I really don’t care if somebody wants to throw their grubby old sneakers at Hillary Clinton.  Nobody got hurt and it probably actually improved Hillary’s chances.  But now that they’ve identified the shoe-ter, so to speak, the story has taken a turn for the hilarious.

Alison Ernst

Alison Ernst

Alison Ernst, the crazy teabagger lady who threw the famous shoe, had kind of a weird love/hate/obsession thing going on vis a vis James Holmes, the crazy eyed weird dude who shot up a cinema in Aurora, Colorado a couple years back, killing 12 people, injuring 58, and causing 0 changes in gun laws.  She stood up at his trial and started screaming about how she could prove he was innocent and was just ‘mind controlled by a ring of world wide crooks.’  In a more highly evolved society, she may have at that point got the help she needs, or at least been fitted with an ankle bracelet, but things being what they are, the judge was just happy to evict her from the courtroom and move on, because there’s no shortage of crazy people in the world.  What the hell can you do?

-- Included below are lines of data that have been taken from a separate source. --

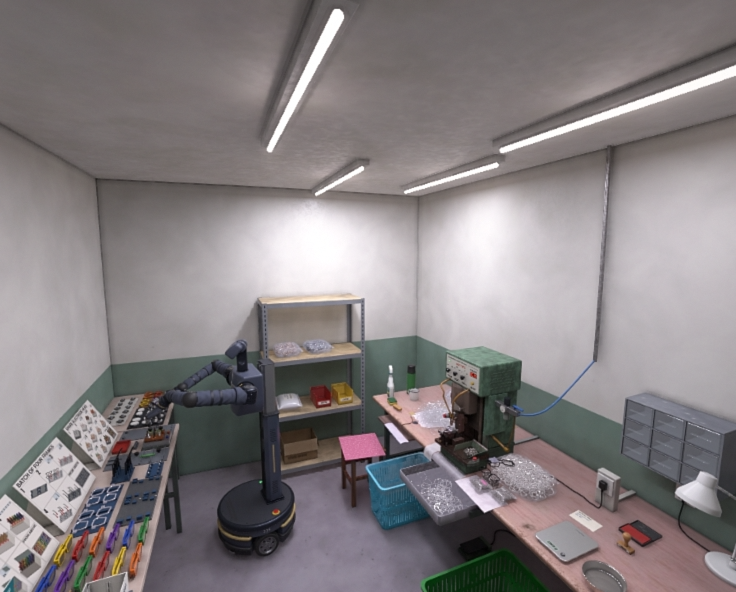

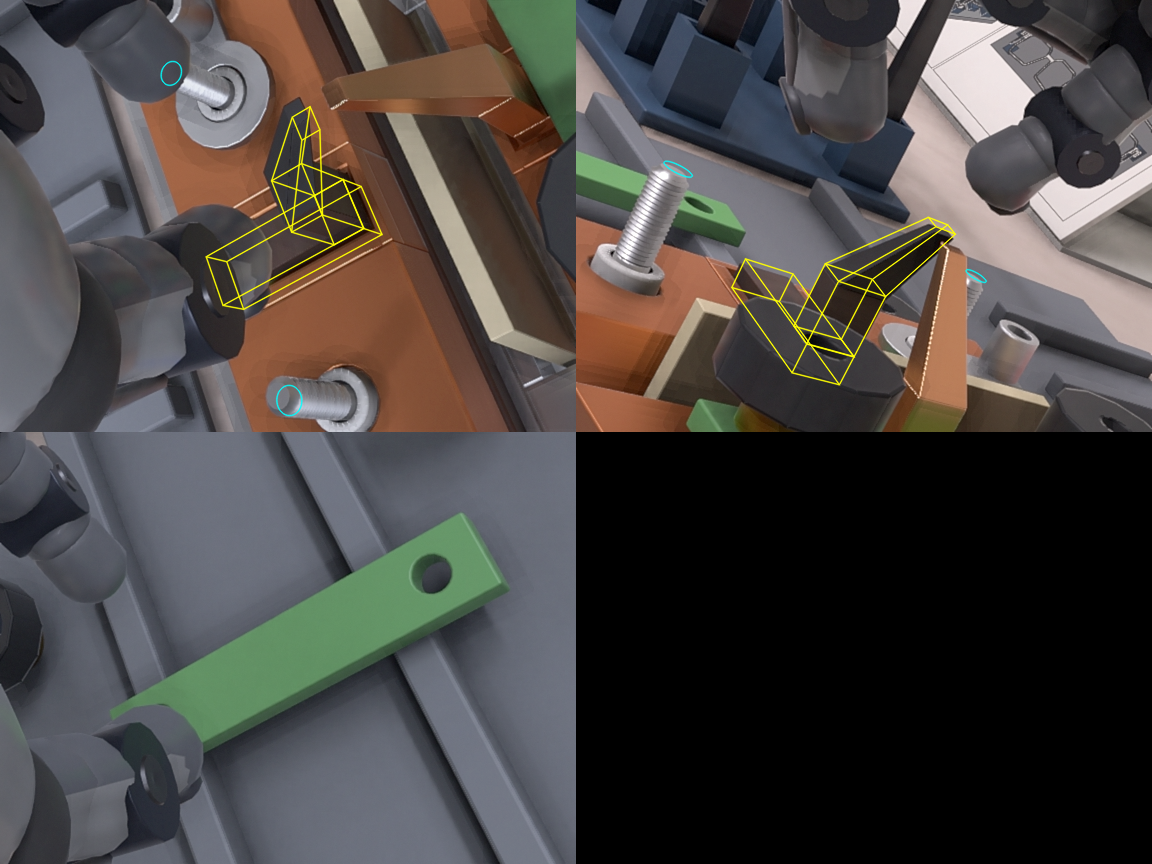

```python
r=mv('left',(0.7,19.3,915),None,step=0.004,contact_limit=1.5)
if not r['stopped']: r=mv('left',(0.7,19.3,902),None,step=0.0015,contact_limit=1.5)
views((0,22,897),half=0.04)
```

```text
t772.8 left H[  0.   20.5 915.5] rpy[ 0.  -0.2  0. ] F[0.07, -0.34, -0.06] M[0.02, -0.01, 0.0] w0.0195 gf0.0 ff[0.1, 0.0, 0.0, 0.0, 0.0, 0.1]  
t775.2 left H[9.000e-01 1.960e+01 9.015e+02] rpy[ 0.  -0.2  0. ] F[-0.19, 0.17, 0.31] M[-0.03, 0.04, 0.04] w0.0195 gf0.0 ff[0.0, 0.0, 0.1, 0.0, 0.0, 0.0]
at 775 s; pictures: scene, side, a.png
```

(I’m sure it’s just a coincidence, but – the guy who just killed 3 people at a Jewish Community Center in Kansas City is from Aurora, Missouri.)

James Holmes

James Holmes

After that, she soured on Holmes, maybe he wasn’t answering her letters, I don’t know.  She applied for a restraining order against him, which may seem superfluous, being as how he’s in prison and all, but that’s the old-fashioned, narrow way of looking at things.  “James enters my head like Dennis Quaid in ‘Inner Space’ and he zooms to my heart and plays with it and forces me to care for him,” she wrote in the application.

So, obviously nuts. I’m sure my right wing friends will say “Why do you say she’s a teabagger, though?  What evidence do you have?”  It’s simple, really.  If she were, like most people, apolitical, she wouldn’t have been at a Hillary Clinton speech in the first place.  She’d have wound up throwing that shoe at the girl behind the counter at McDonald’s.  If she were a political liberal, she would have picked a different target.

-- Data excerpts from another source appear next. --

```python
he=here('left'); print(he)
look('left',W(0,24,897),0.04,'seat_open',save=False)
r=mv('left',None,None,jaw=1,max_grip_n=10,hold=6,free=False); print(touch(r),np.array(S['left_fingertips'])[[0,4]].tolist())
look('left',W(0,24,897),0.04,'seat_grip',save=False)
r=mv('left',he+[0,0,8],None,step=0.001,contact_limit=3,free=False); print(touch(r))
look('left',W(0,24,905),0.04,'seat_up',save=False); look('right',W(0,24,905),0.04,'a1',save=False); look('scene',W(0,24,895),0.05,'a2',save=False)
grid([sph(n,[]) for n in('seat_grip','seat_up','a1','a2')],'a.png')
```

Dennis Quaid in 'Inner Space'

Dennis Quaid in ‘Inner Space’

The fact that she was at that speech, prepared to toss a shoe to prove her point, indicates a deep  and passionate hatred for Hillary Clinton, a trait which, admittedly, is not unknown among Democrats but it’s pretty much universal among Republicans teabaggers.

She was charged with disorderly conduct, which is a misdemeanor.